Tue, Nov 21, 2006 - Page 5 News List

Strike, clashes leave 25 injured in Bangladesh

DEADLOCK An alliance composed of 14 parties said it would continue to take nationwide action if the government does not resolve election problems


Violent clashes during a crippling strike left at least 25 people injured and dozens of vehicles damaged yesterday as Bangladesh's interim government intensified efforts to end an impasse over reforms.

Dhaka, the capital city of 10 million people, was cut off from rest of the country after protesters from 14-party alliance defied a police ban on political rallies that was issued on Sunday. Demonstrators blocked highways leading into and out of the city and prevented buses, trucks and cars from circulating.

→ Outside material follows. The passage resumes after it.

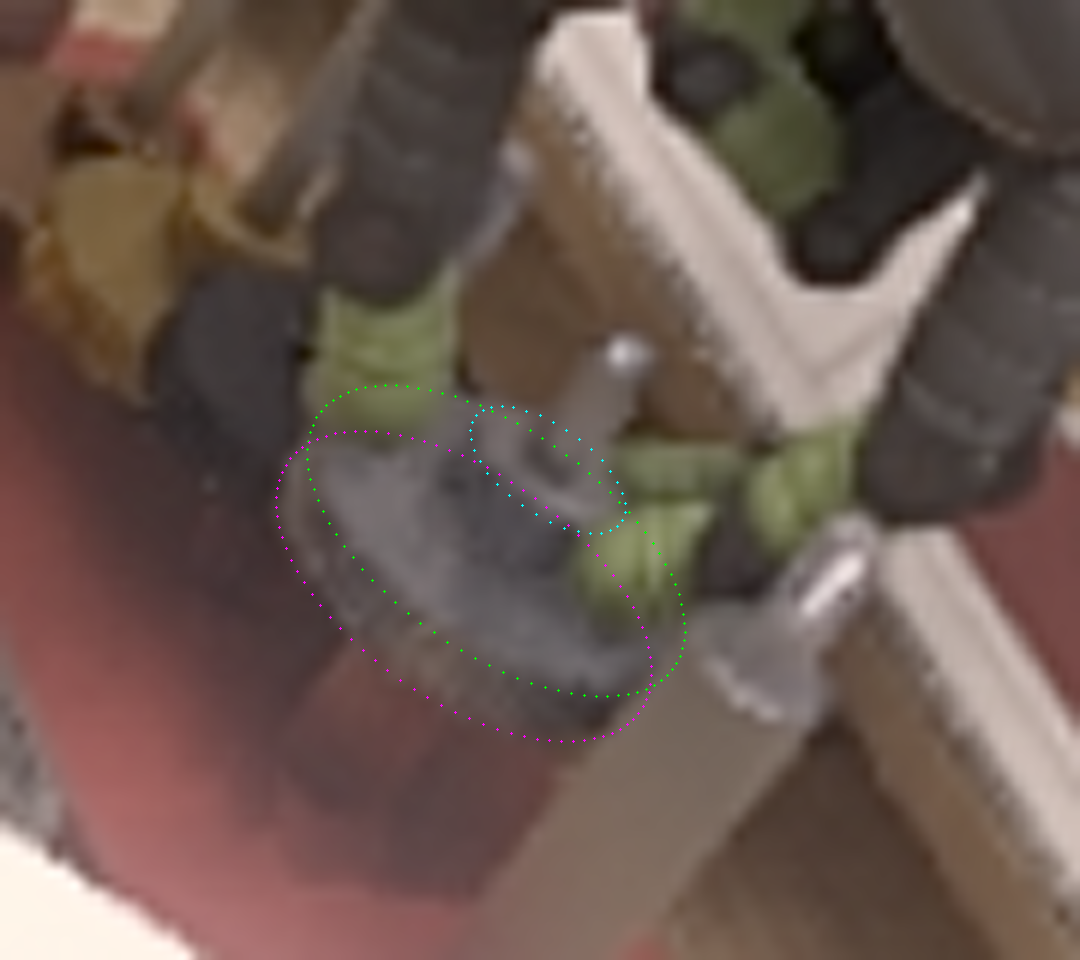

The 14-party alliance, which was led by Sheikh Hasina during former prime minister Khaleda Zia's five-year rule, continued their indefinite strike at many locations around the country after the interim government failed to meet its demands by a Sunday evening deadline.

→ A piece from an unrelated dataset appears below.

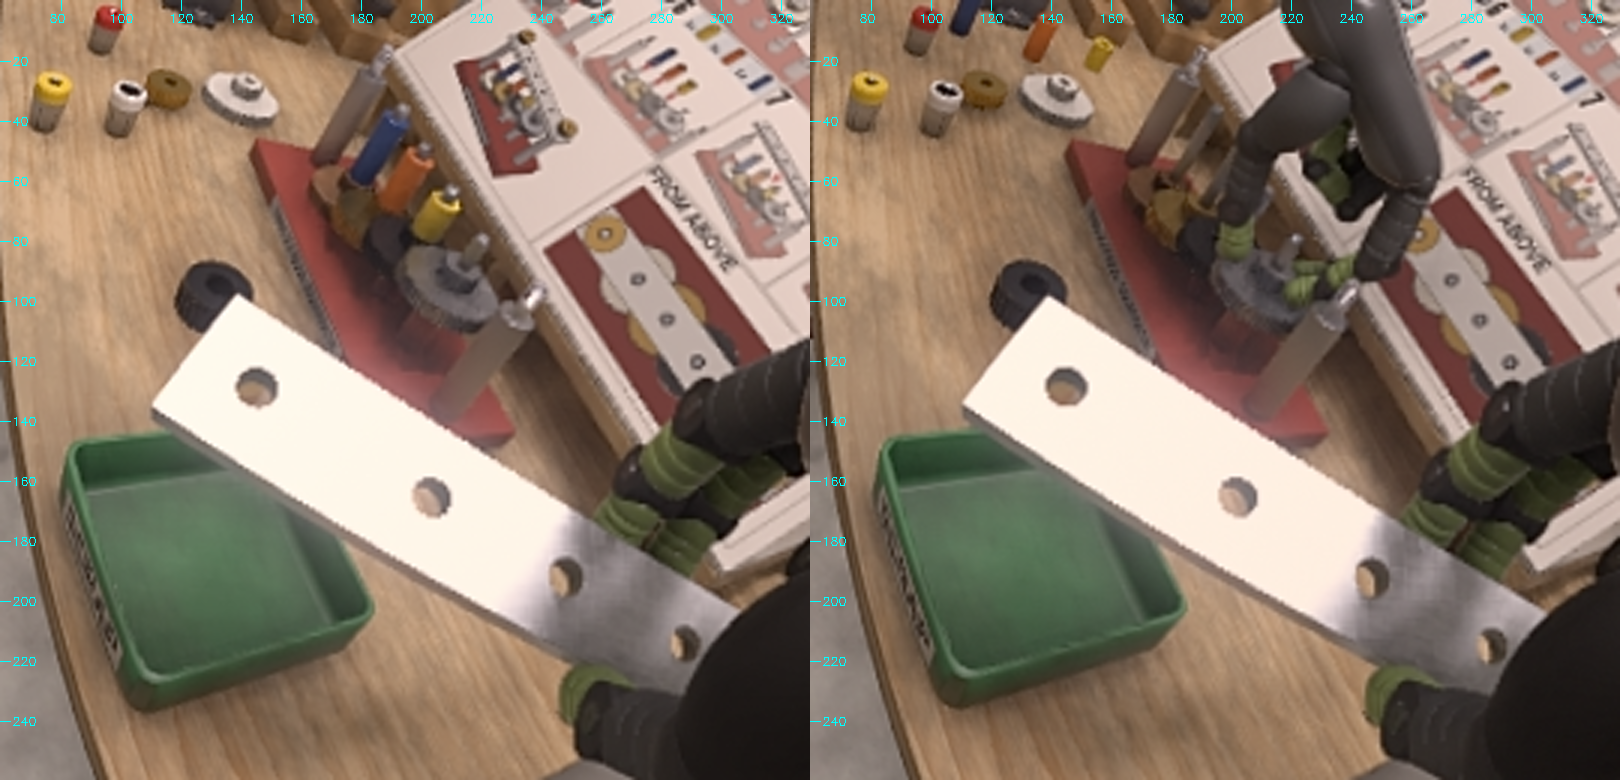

Bangladeshi President Iajuddin Ahmed sent three advisers to meet Aziz on yesterday, private TV station ATN Bangla reported.

"We will report the outcome of the meeting first to the president before making it public," Information Adviser Mahbubul Alam told reporters after the meeting at Aziz's office.

Alam said that the caretaker government "is doing its best to resolve the crisis."

Yesterday's clashes occurred between the supporters of Hasina and her rival, former prime minister Khaleda Zia, in two districts outside Dhaka, Bangla Vision TV reported.

At least 15 people were injured in Natore, a town 160km northwest of Dhaka, the Bangla Vision said.

In Narayanganj, a town near Dhaka, protesters smashed dozens of vehicles operating in defiance of the strike, the report said.

Hasina's alliance enforced a nationwide indefinite strike across the country to force electoral reforms and the resignation of top election officials they say are biased toward Zia's four-party coalition.

Streets in Dhaka were empty of most traffic and schools and retail stores shut down. Commuters relied on tricycle rickshaws, which protest organizers allowed to operate.

More than 15,000 security personnel were deployed to keep order in the capital, but no violence was reported.

Security was stepped up in other cities and towns where protesters were expected to gather.

Violent protests last week paralyzed the country's roads, rails and main port and left two dead.

Yesterday's protest was started after a last-minute meeting between Hasina and Ahmed, the leader of the interim government, failed to resolve their political impasse.